Additionally, a naive implementation has been added for `u128` and `i128` since there are no double-wide types for those. Eventually, an intrinsic will be added to make these more efficient, but rather than doing this all at once, the library changes are added first.

## Justifications for API

The unsigned parts are done to ensure consistency with overflowing addition: for a two's complement integer, you want to have unsigned overflow semantics for all parts of the integer except the highest one. This is because overflow for unsigned integers happens on the highest bit (from `MAX` to zero), whereas overflow for signed integers happens on the second highest bit (from `MAX` to `MIN`).
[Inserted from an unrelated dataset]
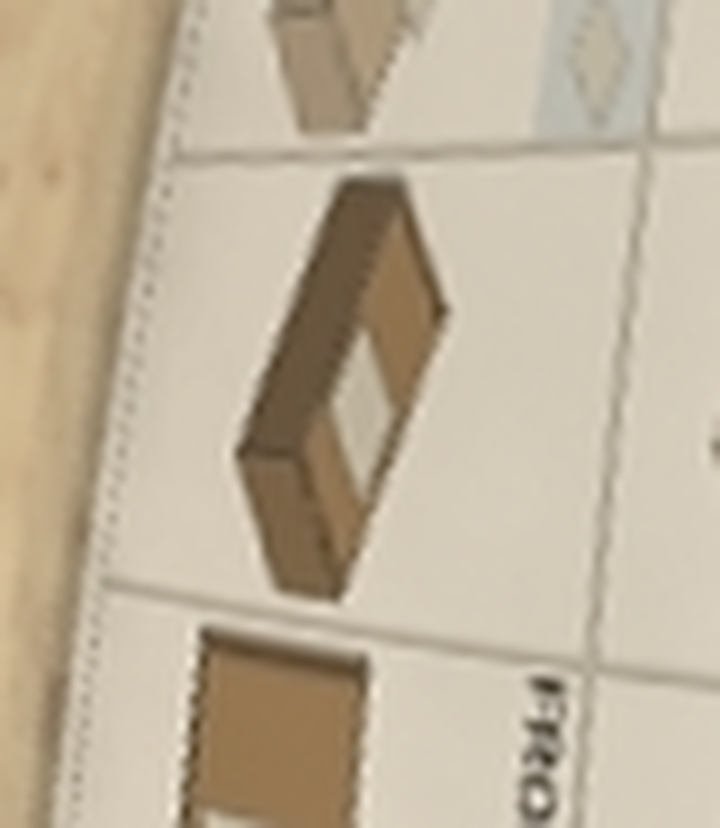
Since the sign information only matters in the highest part, we use unsigned overflow for everything but that part.

There is still discussion on the merits of signed bigint *addition* methods, since getting the behaviour right is very subtle, but at least for signed bigint *multiplication*, the sign of the operands does make a difference. So, it feels appropriate that at least until we've nailed down the final API, there should be an option to do signed versions of these methods.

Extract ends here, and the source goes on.